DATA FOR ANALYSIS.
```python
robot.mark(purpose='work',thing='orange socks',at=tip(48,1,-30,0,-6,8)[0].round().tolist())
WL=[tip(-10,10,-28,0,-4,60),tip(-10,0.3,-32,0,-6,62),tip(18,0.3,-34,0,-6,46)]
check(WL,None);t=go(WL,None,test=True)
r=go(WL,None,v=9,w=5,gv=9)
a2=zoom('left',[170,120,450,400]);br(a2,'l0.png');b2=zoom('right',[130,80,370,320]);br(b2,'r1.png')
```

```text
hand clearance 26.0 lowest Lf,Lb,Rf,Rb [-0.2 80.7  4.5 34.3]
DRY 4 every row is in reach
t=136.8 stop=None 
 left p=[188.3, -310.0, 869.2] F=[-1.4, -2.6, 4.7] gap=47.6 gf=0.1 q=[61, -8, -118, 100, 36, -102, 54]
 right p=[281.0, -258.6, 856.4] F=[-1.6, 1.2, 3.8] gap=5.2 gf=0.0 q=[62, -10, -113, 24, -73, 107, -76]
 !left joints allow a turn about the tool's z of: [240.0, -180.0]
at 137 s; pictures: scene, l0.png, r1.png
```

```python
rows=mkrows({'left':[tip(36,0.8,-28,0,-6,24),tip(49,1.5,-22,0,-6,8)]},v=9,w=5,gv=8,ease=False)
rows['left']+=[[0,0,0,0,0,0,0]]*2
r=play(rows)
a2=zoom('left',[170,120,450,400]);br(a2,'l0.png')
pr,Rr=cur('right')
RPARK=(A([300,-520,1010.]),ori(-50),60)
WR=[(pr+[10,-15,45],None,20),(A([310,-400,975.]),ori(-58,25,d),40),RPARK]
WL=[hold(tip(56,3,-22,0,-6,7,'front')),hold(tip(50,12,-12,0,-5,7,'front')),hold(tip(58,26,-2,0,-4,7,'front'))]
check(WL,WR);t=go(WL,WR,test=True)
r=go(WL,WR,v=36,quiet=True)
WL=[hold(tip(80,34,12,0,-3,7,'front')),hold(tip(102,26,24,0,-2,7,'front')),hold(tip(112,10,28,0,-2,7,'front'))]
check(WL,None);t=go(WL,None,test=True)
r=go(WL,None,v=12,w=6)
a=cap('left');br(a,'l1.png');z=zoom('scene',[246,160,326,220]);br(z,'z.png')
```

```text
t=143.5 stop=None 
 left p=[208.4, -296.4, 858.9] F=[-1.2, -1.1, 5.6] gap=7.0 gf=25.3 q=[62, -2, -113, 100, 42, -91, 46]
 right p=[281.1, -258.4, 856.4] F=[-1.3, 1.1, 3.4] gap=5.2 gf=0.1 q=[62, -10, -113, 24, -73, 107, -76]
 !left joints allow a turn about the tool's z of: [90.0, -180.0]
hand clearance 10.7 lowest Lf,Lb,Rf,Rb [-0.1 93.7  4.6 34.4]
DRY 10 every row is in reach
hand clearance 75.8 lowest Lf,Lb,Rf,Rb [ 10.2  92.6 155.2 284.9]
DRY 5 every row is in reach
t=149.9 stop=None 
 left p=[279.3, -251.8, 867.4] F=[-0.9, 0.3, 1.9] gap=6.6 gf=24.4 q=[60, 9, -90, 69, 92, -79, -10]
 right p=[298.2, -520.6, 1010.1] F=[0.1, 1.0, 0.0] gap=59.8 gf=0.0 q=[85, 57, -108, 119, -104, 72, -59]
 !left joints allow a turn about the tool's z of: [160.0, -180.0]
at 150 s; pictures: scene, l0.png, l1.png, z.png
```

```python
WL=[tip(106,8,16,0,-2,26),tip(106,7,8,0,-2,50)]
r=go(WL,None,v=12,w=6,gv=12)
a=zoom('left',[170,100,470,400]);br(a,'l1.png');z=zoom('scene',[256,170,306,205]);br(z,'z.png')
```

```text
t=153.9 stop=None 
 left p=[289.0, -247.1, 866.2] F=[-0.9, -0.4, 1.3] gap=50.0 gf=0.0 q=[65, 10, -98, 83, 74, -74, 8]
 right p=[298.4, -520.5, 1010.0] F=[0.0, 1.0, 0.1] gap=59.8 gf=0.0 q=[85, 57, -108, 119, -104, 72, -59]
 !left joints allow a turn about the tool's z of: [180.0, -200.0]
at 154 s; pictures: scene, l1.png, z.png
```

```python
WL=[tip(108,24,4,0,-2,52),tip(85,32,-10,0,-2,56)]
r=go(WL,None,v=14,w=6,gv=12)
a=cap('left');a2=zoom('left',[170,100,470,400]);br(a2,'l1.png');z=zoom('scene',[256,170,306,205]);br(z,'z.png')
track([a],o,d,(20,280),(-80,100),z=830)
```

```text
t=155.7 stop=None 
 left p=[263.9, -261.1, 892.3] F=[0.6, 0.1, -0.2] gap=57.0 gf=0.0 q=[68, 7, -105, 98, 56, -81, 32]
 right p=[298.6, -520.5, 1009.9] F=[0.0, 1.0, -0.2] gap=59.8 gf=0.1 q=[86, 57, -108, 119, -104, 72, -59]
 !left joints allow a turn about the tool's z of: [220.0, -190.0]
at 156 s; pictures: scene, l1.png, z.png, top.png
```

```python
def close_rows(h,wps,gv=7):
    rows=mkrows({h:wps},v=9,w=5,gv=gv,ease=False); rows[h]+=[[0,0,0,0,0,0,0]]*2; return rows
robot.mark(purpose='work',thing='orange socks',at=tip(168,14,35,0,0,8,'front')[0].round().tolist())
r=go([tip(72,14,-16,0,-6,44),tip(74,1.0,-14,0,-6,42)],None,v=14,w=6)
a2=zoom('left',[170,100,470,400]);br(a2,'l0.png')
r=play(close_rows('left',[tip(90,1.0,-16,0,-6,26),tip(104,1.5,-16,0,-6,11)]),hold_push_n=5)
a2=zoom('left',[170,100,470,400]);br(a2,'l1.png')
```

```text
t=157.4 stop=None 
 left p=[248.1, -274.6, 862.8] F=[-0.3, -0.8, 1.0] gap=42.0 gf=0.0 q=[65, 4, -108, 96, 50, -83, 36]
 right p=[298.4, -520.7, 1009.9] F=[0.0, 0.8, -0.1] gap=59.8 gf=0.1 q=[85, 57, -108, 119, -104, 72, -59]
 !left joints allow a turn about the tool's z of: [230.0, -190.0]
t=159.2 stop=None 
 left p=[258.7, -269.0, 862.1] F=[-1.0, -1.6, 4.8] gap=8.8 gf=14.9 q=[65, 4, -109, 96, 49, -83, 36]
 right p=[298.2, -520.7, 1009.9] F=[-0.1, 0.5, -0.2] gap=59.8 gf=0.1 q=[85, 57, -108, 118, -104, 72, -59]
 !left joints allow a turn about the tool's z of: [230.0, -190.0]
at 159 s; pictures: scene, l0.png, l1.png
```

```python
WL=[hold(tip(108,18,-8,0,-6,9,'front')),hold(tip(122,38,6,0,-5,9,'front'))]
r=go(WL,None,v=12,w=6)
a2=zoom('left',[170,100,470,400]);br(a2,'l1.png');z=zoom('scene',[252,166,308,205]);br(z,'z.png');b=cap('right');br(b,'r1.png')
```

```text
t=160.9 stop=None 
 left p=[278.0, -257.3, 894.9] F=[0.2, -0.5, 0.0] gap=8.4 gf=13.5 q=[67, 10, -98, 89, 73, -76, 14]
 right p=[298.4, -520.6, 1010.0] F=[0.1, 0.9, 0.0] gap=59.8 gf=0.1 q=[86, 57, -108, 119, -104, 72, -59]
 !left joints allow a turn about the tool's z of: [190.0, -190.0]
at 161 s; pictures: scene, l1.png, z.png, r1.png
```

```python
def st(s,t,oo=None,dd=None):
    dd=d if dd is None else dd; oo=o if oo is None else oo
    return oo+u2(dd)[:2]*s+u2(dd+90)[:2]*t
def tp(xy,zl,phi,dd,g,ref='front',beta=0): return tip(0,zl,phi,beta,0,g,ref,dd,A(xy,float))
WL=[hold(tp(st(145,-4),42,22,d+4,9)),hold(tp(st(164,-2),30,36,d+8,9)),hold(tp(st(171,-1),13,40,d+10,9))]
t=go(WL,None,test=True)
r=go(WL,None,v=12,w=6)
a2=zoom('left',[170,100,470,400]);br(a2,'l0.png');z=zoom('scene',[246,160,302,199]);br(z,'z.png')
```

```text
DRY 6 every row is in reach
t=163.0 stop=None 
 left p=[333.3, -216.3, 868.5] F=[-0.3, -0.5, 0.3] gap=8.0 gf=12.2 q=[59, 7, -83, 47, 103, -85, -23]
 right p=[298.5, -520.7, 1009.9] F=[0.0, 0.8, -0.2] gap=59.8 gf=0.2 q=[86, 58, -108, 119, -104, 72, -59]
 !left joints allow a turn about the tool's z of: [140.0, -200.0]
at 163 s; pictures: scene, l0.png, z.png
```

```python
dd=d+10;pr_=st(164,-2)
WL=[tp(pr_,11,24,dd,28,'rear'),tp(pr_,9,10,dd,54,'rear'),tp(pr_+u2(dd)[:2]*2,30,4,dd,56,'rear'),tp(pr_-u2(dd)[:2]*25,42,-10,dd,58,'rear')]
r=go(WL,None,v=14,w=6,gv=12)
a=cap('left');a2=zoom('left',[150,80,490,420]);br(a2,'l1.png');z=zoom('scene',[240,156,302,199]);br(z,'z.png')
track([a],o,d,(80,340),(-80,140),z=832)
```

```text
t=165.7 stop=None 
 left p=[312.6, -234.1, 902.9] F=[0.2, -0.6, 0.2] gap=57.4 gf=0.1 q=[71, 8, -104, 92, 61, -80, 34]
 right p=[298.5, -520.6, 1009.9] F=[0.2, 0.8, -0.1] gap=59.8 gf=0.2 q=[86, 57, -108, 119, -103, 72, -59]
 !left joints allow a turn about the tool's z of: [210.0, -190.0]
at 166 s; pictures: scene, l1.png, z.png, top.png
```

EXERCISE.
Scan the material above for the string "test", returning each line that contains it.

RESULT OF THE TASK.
check(WL,None);t=go(WL,None,test=True)
check(WL,WR);t=go(WL,WR,test=True)
check(WL,None);t=go(WL,None,test=True)
t=go(WL,None,test=True)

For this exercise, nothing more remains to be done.